Components are the primary building blocks of Testurio tests. Each component represents a participant in a distributed system — a client sending requests, a server handling them, a message broker, or a database.

The Three Roles

The Server and AsyncServer components serve two distinct roles depending on their configuration:

  • Mock — Only listenAddress is set. The server handles requests directly using hooks (.mockResponse(), .mockEvent()). No real backend is involved.
  • Proxy — Both listenAddress and targetAddress are set. The server forwards traffic to the backend while allowing hooks to inspect (.assert()), transform (.transform(), .proxy()), mock selectively (.mockResponse()), or drop (.drop()) messages in flight.

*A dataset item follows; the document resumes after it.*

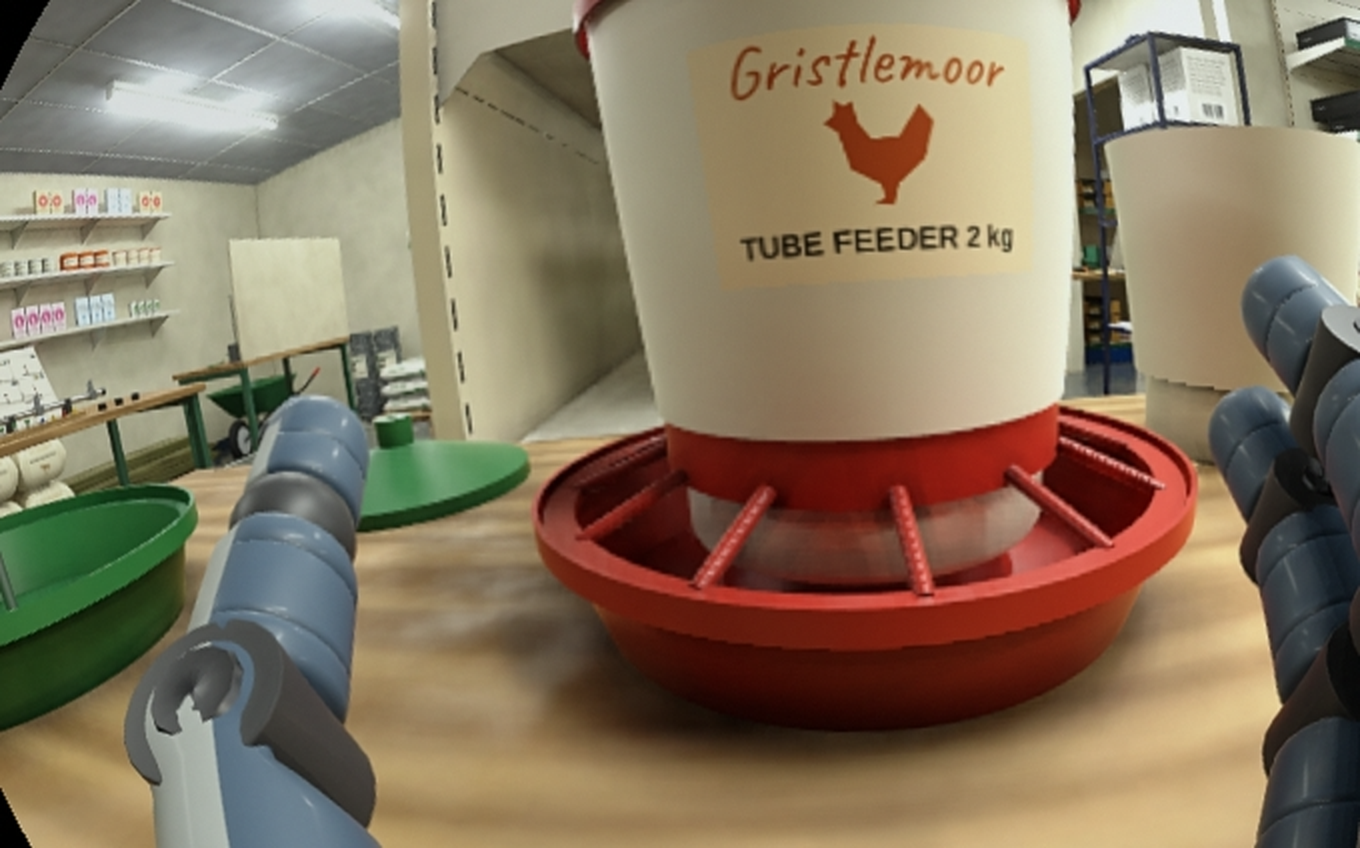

Combined with Client / AsyncClient (which always sends requests to a target), these form the three roles at the heart of every Testurio test:

RoleComponentConfiguration
ClientClient, AsyncClienttargetAddress only
MockServer, AsyncServerlistenAddress only
ProxyServer, AsyncServerlistenAddress + targetAddress

This model works identically across all protocols — HTTP, gRPC, WebSocket, and TCP.

Component Overview

ComponentProtocol TypeRole
ClientSync (HTTP, gRPC Unary)Sends requests to a target server
ServerSyncMock server or proxy
AsyncClientAsync (WebSocket, TCP, gRPC Stream)Sends messages over persistent connections
AsyncServerAsyncMock async server or proxy
PublisherMQ AdapterPublishes messages to topics
SubscriberMQ AdapterSubscribes to and asserts on messages
DataSourceDirect SDKExecutes operations on databases/caches

Client

Sends synchronous requests to a target server. Used with HTTP and gRPC Unary protocols.

typescript
import { Client, HttpProtocol } from 'testurio';

const client = new Client('api', {
  protocol: new HttpProtocol<UserApi>(),
  targetAddress: { host: 'localhost', port: 3000 },
});

Options:

  • protocol — A sync protocol instance (HttpProtocol, GrpcUnaryProtocol)
  • targetAddress — Server address to send requests to ({ host, port })

Step builder methods:

MethodModeDescription
request(operationId, data)actionSend a request
onResponse(operationId)hookRegister a non-blocking response handler
waitResponse(operationId)waitBlock until the response arrives
typescript
const tc = testCase('example', (test) => {
  const api = test.use(client);

  api.request('getUser', { method: 'GET', path: '/users/1' });
  api.onResponse('getUser').assert((res) => res.code === 200);
});

Server

Acts as a mock server or proxy. When only listenAddress is provided, it's a mock. When both listenAddress and targetAddress are provided, it acts as a proxy.

typescript
import { Server, HttpProtocol } from 'testurio';

// Mock server
const mock = new Server('backend', {
  protocol: new HttpProtocol<UserApi>(),
  listenAddress: { host: 'localhost', port: 3000 },
});

// Proxy server
const proxy = new Server('gateway', {
  protocol: new HttpProtocol<UserApi>(),
  listenAddress: { host: 'localhost', port: 3001 },
  targetAddress: { host: 'localhost', port: 3000 },
});

Options:

  • protocol — A sync protocol instance
  • listenAddress — Address to listen on
  • targetAddress(optional) Backend address for proxy mode

Step builder methods:

MethodModeDescription
onRequest(operationId, matcher?)hookHandle incoming request
waitRequest(operationId, matcher?)waitBlock until request arrives
typescript
const tc = testCase('example', (test) => {
  const mock = test.use(server);

  mock.onRequest('getUser', { method: 'GET', path: '/users/1' })
    .mockResponse(() => ({
      code: 200,
      body: { id: 1, name: 'Alice' },
    }));
});

AsyncClient

Sends messages over persistent connections. Used with WebSocket, TCP, and gRPC streaming protocols.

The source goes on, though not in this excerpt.